Sports movies and classic American values have combined to form a brand new course for La Verne students that will surely get them thinking.

This semester, MSS 340 American Values in Sports Films was offered to ULV students for the first time. The class, taught by Paul Alvarez, athletic training and education program director and professor of movement and sports science, will not be offered in the fall but is expected to return for a second section in the spring of 2011, Alvarez said.

A similar class had been taught by a former faculty member on a monthly basis, however, Alvarez decided to bring the class back with a revamped format.

“I decided to do it similarly but on a weekly class basis,” Alvarez said.

The class is based around a list of 14 dominant American social values as noted by sociologist Robin Williams.

Each week, the class views an American sports film and looks at the ways in which these values are portrayed and received.
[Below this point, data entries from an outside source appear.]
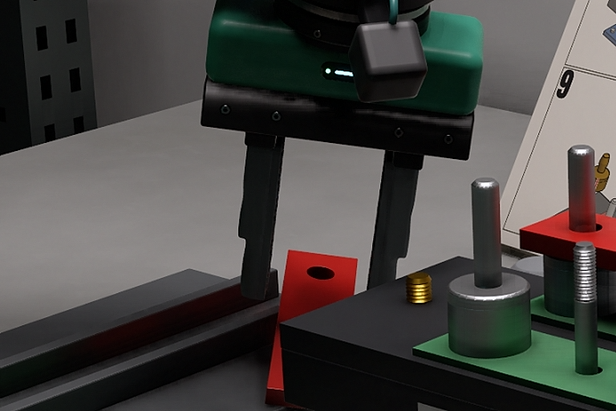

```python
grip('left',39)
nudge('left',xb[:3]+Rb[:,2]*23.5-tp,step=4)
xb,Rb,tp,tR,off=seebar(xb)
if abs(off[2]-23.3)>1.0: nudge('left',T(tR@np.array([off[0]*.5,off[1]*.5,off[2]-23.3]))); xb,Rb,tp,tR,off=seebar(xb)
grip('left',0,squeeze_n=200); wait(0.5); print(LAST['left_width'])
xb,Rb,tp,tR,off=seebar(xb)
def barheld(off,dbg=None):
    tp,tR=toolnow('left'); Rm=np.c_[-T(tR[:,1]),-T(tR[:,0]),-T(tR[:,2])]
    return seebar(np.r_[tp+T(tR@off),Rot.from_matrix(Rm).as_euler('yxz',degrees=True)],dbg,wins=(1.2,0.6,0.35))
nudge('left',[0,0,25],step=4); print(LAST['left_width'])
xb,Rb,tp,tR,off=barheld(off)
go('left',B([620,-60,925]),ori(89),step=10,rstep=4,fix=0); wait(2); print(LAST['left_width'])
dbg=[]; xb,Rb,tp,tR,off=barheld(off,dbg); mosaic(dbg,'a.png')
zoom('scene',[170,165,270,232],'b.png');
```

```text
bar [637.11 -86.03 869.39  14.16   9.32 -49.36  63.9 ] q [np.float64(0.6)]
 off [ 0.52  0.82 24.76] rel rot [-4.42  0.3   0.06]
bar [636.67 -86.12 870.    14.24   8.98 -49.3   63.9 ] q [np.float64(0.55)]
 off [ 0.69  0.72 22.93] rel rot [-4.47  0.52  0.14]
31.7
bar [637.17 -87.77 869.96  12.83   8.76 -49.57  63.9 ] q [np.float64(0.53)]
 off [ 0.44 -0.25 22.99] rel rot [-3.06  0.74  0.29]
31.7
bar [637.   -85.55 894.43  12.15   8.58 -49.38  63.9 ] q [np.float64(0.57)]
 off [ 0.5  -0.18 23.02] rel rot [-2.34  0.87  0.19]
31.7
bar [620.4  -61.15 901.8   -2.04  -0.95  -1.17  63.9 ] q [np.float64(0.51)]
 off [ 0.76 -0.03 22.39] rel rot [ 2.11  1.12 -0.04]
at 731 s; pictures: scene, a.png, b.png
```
Some of the films already viewed this semester include “The Karate Kid,” “Remember the Titans,” “Hoosiers,” “A League of Their Own” and “Rudy.”

Alvarez said that some things they have discussed already include relationships between blacks and whites, equality in sexuality, and gender inequality.
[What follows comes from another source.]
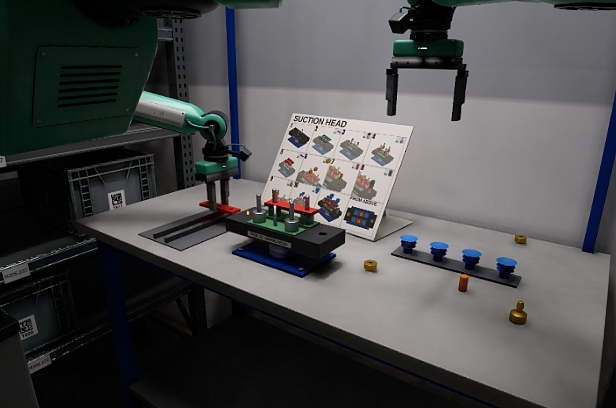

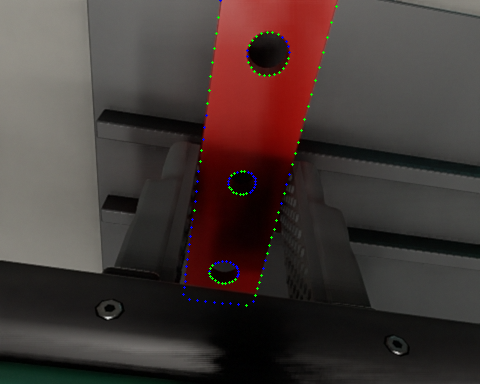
“We watch a movie and then we spend a few minutes after class trying to pick up some ideas,” Alvarez said.

Alvarez gives students some leading questions to get the ball rolling and the students take over from there.
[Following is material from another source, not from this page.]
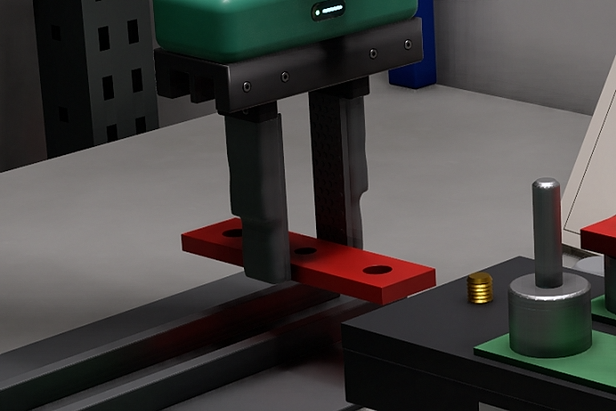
Students are then expected to go home and write a reaction paper picking on what they feel are the dominant themes throughout the movie.

Often times Alvarez also has a faculty member attend the class to serve as a panelist.

Alvarez said that in the future he would like to transform the class into an interdisciplinary course that could be offered during January interterm.

Alvarez believes that doing so would reach more students and would take the course to the next level.

If the response of current students enrolled in the class is any indication, it will.

“We don’t just watch the movies. (Alvarez) gives us a different take,” Rydell Moore, a junior movement and sports science major, said.

“It’s not just a class where you get lectured all the time,” Hernandez, a senior movement and sports science major, said.

The class currently meets from 6:30-9:40 p.m. on Monday nights.